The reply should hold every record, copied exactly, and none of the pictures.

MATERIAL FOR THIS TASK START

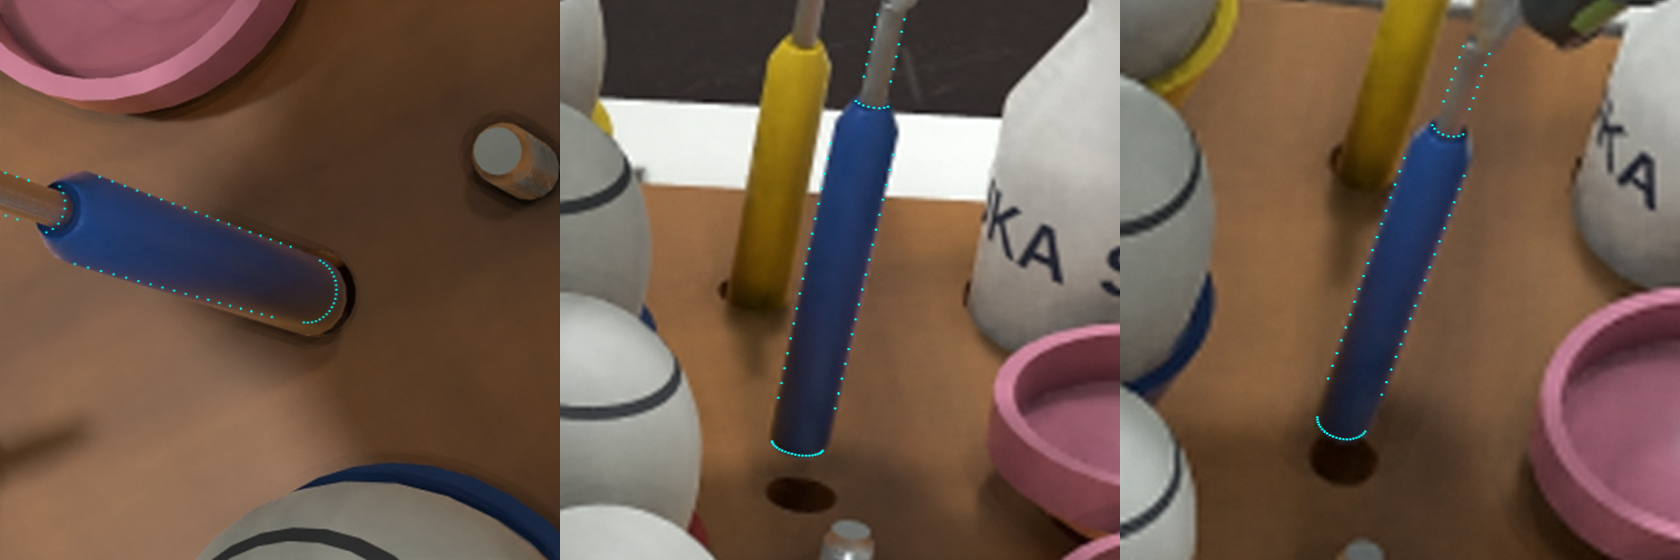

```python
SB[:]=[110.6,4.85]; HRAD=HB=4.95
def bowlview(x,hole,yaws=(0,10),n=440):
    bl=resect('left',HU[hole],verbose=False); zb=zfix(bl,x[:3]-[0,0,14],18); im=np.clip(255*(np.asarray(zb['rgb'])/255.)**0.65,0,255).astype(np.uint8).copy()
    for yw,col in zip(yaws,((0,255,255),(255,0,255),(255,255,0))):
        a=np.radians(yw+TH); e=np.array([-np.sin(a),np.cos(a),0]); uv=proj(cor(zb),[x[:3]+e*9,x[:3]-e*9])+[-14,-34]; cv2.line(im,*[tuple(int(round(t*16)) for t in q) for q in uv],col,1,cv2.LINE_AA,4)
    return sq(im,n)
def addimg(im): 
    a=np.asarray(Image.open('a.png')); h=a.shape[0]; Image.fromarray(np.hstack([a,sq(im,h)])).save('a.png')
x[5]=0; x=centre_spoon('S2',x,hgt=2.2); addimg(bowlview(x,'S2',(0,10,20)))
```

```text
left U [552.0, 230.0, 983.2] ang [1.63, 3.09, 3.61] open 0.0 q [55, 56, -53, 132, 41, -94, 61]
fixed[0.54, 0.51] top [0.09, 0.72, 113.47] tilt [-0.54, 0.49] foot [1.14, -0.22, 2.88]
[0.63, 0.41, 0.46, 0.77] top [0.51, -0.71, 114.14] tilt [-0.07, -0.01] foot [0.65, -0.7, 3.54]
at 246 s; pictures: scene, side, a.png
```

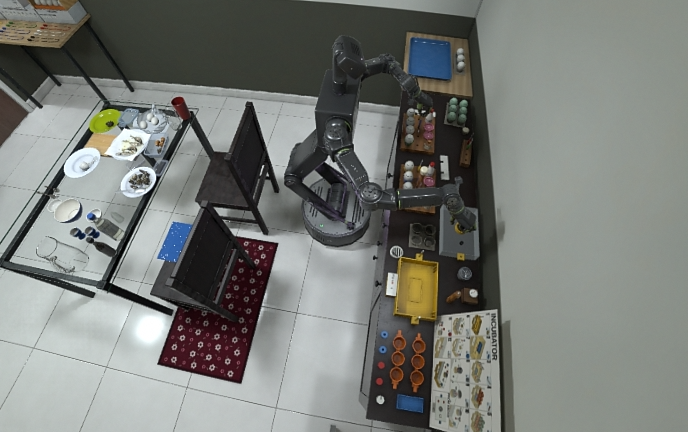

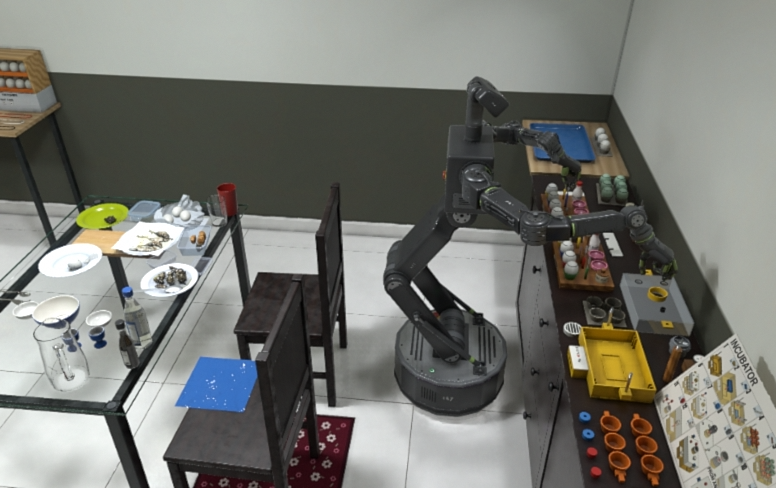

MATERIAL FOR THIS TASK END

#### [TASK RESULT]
```python
SB[:]=[110.6,4.85]; HRAD=HB=4.95
def bowlview(x,hole,yaws=(0,10),n=440):
    bl=resect('left',HU[hole],verbose=False); zb=zfix(bl,x[:3]-[0,0,14],18); im=np.clip(255*(np.asarray(zb['rgb'])/255.)**0.65,0,255).astype(np.uint8).copy()
    for yw,col in zip(yaws,((0,255,255),(255,0,255),(255,255,0))):
        a=np.radians(yw+TH); e=np.array([-np.sin(a),np.cos(a),0]); uv=proj(cor(zb),[x[:3]+e*9,x[:3]-e*9])+[-14,-34]; cv2.line(im,*[tuple(int(round(t*16)) for t in q) for q in uv],col,1,cv2.LINE_AA,4)
    return sq(im,n)
def addimg(im): 
    a=np.asarray(Image.open('a.png')); h=a.shape[0]; Image.fromarray(np.hstack([a,sq(im,h)])).save('a.png')
x[5]=0; x=centre_spoon('S2',x,hgt=2.2); addimg(bowlview(x,'S2',(0,10,20)))
```

```text
left U [552.0, 230.0, 983.2] ang [1.63, 3.09, 3.61] open 0.0 q [55, 56, -53, 132, 41, -94, 61]
fixed[0.54, 0.51] top [0.09, 0.72, 113.47] tilt [-0.54, 0.49] foot [1.14, -0.22, 2.88]
[0.63, 0.41, 0.46, 0.77] top [0.51, -0.71, 114.14] tilt [-0.07, -0.01] foot [0.65, -0.7, 3.54]
at 246 s; pictures: scene, side, a.png
```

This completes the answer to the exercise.